Chemical Feeds - the proper feed and control of chemical treatment is critical to the successful operation of any steam generator. In HRSG systems it is important to provide the capability to feed treatment chemical to each individual steam drum. This will enable the adjustment of individual unit chemistry as required by varying operating conditions. The treatment chemicals should be fed downstream of any economizers and injected so that they are mixed thoroughly with the incoming feedwater. This can be accomplished by feeding through a chemical feed quill of suitable alloy into the center of the feedwater line prior to its entry into the steam drum, or by feeding a high volume dilute solution of chemical into a suitably designed and positioned distribution header within the steam drum.

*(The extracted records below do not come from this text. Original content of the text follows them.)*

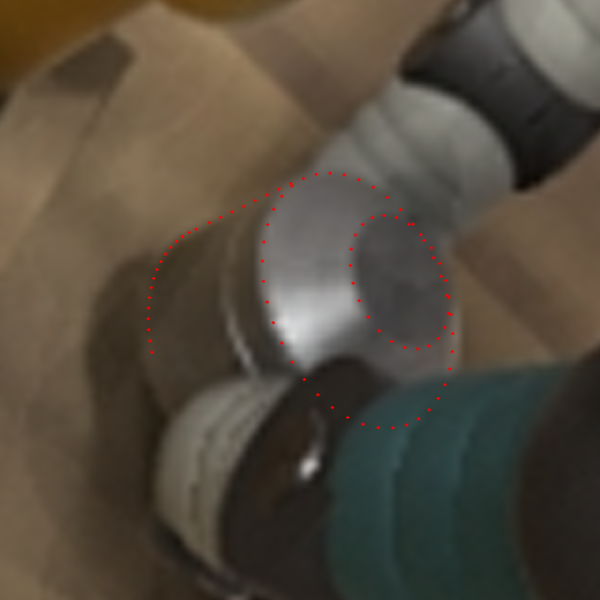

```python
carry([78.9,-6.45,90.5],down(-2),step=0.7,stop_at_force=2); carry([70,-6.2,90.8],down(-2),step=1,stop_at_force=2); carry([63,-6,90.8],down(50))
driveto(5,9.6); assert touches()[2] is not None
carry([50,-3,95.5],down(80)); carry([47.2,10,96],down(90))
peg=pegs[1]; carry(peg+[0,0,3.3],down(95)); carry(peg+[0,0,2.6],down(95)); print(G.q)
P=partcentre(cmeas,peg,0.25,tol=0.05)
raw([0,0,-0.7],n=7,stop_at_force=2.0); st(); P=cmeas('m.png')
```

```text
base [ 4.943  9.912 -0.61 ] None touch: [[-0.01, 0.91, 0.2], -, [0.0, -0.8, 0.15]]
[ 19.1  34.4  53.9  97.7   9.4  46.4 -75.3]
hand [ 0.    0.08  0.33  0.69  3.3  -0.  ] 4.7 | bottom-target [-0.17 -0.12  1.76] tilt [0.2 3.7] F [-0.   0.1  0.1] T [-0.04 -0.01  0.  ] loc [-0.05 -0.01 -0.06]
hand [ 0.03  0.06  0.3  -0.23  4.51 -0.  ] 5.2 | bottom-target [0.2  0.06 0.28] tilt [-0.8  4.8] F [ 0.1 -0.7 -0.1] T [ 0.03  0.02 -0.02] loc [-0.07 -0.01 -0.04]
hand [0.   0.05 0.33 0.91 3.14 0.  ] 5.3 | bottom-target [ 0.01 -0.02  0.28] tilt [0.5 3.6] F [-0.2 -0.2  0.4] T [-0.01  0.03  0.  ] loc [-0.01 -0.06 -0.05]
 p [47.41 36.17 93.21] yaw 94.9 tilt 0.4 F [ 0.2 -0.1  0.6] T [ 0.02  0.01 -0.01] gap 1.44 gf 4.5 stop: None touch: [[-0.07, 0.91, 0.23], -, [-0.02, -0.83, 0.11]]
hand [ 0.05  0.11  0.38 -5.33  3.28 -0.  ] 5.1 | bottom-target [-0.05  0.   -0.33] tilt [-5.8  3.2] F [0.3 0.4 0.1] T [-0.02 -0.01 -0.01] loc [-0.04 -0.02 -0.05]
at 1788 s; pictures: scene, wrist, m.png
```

Feedwater and condensate system pH control chemicals such as ammonia and amines should be fed where they will provide pH control for all carbon steel and copper alloy components in the makeup and feedwater systems. Feed into the condenser hot well or to the condensate pump discharge will serve this purpose in many systems. In facilities with condensate polishers, feed should be to the discharge of the polishers.

For those systems requiring an oxygen scavenger (reducing agent), the feed of chemical into the condensate pump discharge is preferred.

In facilities with condensate polishers, feed should be to the discharge of the polishers.

Low-pressure HRSG systems operating with lower quality feedwater (e.g. softened makeup or low-quality process condensate return) typically use different treatment injection points. Oxygen scavenger (reducing agent) and amine treatments are usually injected into the deaerator storage section while the boiler water treatment chemicals are injected into the feedwater.

Cycling Operation Considerations - since many HRSGs and combined cycle plants are developed to operate as cycling units, several additional points need to be addressed in the design phase to plan properly for this mode of operation. The HRSG blowdown and blowoff treatment and disposal system should be sized to accommodate and safely dispose of blowdown at a rate of at least 5% of design steam flow. The sizing criteria for cycle chemical feed pumps should be based not only on the normal operating feed requirements, but also on start-up feed requirements which can occur on a daily basis in a cycling unit. The pumps should be sized for the start-up drum blowdown rate of 5% of design steam flow in addition to the normal operating steam drum blowdown conditions.

Deaerator - combined cycle units are normally supplied with feedwater deaeration systems in one of three basic configurations. Pressure deaeration may be accomplished with a stand-alone deaerator or a deaerator integral to the HRSG. The integral pressure deaerator design utilizes the LP steam drum as the feedwater storage tank. Vacuum deaeration is achieved through the use of a special deaeration section and spargers located internally in the condenser.

It is recommended that the HRSG be furnished with a separate standalone deaerator that is designed to remove dissolved oxygen in the feedwater under all conditions, particularly during start-up. The stand-alone deaerator provides benefits that are not available when an "integral" type deaerator, integral either to the HRSG or the condenser, is utilized.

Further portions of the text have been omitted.